The personal finance technology company analyzed data to form composite scores comprising health outcomes, cost and access.

Minnesota ranks fourth overall, with a score of 91.1. Only Hawaii (99.0), Iowa (95.4) and Colorado (91.6) surpass it.

Minnesota has the eighth-best access to care. Its uninsured rate, a measure that was given full weight in rankings, is 4.9%. Only Massachusetts, Rhode Island, Hawaii and Vermont have lower uninsured population rates. Number of hospital beds per capita was another key factor in rankings according to access to care.

The North Star State’s outcomes are the 10th best in the country. Outcome factors included infant mortality rate, preventable death rate, diabetes mortality rate, obesity, smoking rate, life expectancy, suicide over age 12 rates, new HIV cases over age 13, and opioid-related hospital stay rate.

Preventable death rate and infant mortality rate were given full weight while life expectancy, diabetes mortality and obesity were given half weight.

Researchers analyzed how expensive health care is in Minnesota by examining how much the state spends on health care, the average costs of private health insurance and health care spending both as a percentage of state GDP and as share of GDP per resident.

They found Minnesota’s costs are only the 23rd best in the nation, even though it has the third-lowest average cost of private health insurance ($4,109).

Deloitte Center for Health Solutions Executive Director Jay Bhatt said in the report that states that want to optimize health spending for best outcomes have many strategic options.

Those include promoting competition, reducing prices through regulation and designing incentives to reduce the utilization of low-value care. They can impose spending targets and promote payment reform. Or, they can design effective care models and align spending to support them. He encouraged states to reduce the burden on clinicians and enhance support for interdisciplinary teams.

“Value-based care allows clinicians to care for patients at the top of their license with supports to manage wrap-around and drivers of health,” he said.

Centers for Medicare & Medicaid Services Special Advisor Rima Cohen said states can improve their residents’ health and close income- and race-related disparities in health in various ways, including investing in access to healthy food, affordable housing, reliable public transit, parks and other green spaces and high-quality schools.

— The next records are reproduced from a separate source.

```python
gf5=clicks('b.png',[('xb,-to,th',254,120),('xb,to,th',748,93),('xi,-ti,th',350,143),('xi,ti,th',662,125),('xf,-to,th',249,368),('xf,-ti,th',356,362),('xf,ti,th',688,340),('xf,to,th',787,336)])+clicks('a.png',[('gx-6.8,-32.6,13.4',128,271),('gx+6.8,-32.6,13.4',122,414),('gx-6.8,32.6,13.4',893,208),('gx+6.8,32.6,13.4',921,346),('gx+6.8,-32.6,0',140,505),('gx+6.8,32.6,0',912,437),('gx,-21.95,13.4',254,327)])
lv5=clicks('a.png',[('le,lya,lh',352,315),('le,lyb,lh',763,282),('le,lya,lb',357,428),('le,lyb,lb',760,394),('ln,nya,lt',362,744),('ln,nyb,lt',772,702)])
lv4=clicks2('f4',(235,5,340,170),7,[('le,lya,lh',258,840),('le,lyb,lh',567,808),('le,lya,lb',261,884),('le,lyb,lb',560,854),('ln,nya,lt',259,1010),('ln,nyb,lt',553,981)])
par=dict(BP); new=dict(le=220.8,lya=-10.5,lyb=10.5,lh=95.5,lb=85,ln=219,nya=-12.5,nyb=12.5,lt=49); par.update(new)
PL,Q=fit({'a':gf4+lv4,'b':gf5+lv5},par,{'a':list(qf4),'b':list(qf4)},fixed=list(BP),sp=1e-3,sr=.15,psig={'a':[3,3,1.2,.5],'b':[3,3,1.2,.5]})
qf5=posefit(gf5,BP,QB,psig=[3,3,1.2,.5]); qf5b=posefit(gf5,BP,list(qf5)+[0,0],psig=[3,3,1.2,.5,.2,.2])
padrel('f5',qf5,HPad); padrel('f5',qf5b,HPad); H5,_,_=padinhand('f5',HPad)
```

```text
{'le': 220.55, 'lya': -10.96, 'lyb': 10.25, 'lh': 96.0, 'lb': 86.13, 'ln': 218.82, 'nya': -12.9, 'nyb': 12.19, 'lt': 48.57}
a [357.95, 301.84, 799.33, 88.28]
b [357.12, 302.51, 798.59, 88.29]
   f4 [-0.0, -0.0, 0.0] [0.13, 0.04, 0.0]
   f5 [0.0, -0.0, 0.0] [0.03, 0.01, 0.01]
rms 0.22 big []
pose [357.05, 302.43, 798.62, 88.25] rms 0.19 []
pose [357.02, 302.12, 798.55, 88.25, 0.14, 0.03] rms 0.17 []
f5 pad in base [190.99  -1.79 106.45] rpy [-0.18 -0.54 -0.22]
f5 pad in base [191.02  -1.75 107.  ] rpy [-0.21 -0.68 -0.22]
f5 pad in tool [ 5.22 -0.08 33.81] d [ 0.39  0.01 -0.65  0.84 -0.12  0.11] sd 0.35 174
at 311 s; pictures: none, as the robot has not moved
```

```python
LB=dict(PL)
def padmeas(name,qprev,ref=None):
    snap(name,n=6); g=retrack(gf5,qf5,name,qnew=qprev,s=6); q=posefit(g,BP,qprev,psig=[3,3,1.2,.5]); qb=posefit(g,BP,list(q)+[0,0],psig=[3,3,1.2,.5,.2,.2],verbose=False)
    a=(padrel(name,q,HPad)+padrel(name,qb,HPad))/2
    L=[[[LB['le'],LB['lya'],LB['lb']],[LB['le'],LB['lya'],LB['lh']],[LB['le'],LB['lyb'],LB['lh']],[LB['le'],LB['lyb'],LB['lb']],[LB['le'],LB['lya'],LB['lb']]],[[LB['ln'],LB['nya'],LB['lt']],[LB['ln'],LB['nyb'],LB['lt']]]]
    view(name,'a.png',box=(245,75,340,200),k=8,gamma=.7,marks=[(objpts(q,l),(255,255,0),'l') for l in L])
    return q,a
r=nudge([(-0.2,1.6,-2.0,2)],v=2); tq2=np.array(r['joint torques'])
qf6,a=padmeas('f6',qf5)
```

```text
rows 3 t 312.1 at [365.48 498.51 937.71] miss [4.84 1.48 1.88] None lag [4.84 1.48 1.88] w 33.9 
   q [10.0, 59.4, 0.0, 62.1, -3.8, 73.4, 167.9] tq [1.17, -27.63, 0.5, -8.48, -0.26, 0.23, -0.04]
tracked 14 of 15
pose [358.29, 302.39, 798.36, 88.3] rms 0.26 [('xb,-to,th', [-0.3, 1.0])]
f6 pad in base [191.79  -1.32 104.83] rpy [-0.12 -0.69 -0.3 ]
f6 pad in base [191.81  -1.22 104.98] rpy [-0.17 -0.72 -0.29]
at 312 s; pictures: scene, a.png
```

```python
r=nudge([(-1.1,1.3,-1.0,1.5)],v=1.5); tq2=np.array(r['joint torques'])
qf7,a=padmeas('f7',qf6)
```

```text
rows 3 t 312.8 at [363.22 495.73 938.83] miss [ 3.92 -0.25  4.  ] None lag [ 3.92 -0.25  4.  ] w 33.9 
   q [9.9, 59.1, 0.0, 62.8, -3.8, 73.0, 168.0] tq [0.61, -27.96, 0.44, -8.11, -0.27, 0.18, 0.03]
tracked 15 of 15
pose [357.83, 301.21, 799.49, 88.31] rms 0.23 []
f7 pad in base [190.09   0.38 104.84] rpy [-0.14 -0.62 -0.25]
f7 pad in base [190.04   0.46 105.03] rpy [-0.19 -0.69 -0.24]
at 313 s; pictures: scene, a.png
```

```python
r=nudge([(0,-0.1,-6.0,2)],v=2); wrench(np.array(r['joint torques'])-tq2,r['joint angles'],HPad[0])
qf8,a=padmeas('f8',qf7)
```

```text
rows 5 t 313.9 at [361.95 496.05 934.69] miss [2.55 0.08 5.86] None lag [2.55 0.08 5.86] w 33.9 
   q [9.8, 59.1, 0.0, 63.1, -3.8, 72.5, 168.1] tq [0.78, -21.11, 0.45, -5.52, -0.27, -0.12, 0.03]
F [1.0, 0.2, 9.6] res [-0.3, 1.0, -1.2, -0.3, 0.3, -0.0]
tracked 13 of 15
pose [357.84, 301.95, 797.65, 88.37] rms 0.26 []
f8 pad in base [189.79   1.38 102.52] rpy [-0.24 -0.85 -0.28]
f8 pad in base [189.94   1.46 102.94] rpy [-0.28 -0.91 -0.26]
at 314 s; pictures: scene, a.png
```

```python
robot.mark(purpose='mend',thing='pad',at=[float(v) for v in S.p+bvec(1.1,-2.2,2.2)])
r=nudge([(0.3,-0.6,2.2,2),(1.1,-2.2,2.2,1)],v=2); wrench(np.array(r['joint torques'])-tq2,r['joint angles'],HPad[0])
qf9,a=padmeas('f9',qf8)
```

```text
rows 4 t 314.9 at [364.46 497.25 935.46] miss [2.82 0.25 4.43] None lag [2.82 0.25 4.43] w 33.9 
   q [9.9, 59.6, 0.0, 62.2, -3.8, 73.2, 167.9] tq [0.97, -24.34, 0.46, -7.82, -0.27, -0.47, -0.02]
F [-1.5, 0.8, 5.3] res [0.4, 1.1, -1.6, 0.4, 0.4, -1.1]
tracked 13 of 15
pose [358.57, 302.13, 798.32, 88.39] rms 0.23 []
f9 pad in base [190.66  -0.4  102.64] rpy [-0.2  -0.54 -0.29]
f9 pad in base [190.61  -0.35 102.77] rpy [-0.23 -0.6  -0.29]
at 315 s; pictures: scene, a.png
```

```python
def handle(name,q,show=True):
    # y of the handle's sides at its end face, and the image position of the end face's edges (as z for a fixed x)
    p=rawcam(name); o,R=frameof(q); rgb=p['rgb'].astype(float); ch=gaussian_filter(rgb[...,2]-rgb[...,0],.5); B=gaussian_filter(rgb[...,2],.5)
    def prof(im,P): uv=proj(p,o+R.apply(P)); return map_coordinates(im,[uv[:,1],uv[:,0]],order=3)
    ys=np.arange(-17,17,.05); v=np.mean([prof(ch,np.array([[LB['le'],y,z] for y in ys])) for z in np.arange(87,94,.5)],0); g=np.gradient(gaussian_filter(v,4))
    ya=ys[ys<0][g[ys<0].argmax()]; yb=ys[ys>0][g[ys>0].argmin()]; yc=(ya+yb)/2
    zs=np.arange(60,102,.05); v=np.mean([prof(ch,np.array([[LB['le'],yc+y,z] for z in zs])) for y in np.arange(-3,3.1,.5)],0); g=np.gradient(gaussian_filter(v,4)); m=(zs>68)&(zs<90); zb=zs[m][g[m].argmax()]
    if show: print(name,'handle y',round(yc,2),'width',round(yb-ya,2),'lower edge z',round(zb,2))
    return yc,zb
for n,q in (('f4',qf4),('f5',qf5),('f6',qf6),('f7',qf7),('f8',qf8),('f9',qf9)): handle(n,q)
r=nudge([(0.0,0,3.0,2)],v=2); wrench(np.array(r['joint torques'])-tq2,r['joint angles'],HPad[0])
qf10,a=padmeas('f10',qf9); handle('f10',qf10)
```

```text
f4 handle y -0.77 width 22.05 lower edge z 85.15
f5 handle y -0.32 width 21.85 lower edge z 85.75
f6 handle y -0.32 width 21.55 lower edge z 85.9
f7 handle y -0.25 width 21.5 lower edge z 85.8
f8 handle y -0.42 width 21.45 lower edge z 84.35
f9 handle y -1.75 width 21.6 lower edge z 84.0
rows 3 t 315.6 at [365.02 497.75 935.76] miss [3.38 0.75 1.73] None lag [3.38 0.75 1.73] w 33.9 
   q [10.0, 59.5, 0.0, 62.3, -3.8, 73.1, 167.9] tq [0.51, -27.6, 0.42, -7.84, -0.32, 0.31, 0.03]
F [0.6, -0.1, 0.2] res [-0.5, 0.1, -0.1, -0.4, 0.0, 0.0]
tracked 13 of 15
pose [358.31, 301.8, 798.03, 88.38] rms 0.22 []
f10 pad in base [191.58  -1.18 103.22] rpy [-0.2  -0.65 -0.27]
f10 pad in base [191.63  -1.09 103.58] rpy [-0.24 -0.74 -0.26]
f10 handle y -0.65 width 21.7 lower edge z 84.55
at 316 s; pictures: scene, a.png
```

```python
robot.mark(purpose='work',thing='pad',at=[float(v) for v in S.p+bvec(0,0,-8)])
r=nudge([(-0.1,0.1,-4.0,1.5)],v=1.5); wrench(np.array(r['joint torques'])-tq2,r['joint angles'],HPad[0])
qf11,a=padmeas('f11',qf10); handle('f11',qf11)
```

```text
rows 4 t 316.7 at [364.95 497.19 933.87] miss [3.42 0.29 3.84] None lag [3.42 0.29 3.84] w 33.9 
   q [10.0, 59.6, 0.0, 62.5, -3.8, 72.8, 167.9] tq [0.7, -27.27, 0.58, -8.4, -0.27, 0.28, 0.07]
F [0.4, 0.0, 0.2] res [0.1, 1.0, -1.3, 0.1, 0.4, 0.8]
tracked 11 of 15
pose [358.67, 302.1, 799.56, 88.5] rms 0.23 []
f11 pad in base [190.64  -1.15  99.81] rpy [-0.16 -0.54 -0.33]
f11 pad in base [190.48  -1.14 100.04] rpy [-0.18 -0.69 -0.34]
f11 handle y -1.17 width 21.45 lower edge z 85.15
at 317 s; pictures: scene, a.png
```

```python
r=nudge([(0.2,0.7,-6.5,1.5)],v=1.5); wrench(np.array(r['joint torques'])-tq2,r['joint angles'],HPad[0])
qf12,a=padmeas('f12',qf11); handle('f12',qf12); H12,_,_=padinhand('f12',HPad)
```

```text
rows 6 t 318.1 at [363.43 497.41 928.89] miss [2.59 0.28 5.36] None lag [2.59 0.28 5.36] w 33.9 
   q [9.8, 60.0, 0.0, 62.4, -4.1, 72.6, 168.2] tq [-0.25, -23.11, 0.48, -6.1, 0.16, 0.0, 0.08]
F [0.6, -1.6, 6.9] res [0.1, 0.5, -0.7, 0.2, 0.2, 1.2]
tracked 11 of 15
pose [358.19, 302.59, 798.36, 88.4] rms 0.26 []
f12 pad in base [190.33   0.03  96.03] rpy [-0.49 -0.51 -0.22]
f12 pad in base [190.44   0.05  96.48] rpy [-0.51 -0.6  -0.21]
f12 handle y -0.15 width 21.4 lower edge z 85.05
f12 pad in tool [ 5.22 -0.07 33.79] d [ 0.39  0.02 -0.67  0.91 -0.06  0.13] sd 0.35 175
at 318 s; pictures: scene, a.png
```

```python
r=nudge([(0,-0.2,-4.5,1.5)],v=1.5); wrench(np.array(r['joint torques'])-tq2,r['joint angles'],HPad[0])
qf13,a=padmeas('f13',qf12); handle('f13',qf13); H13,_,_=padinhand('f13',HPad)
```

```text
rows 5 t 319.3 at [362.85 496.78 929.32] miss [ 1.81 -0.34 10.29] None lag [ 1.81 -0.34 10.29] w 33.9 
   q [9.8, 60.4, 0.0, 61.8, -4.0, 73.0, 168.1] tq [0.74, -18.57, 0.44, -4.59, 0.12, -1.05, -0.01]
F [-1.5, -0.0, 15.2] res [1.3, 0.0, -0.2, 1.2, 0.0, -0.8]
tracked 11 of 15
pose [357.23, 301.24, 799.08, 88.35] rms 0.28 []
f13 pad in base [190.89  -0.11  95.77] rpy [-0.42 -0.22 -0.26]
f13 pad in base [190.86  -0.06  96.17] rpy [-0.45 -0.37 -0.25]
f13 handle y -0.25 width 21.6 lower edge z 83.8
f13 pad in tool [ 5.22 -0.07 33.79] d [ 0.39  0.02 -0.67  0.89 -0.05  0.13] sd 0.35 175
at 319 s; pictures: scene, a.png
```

Social and economic factors influence residents’ health just as much as access to high-quality, affordable health care does, she said. She said that as a general matter, health care and social investments should be targeted at low-income communities, which have poor health outcomes.

Eight of the 10 worst states for health care are in the South and Southeast: West Virginia, Mississippi, Tennessee, Louisiana, Oklahoma, New Mexico, Kentucky and Missouri. Alaska ranks third, and New Mexico is seventh. Arizona and Maine tied for 10th worst.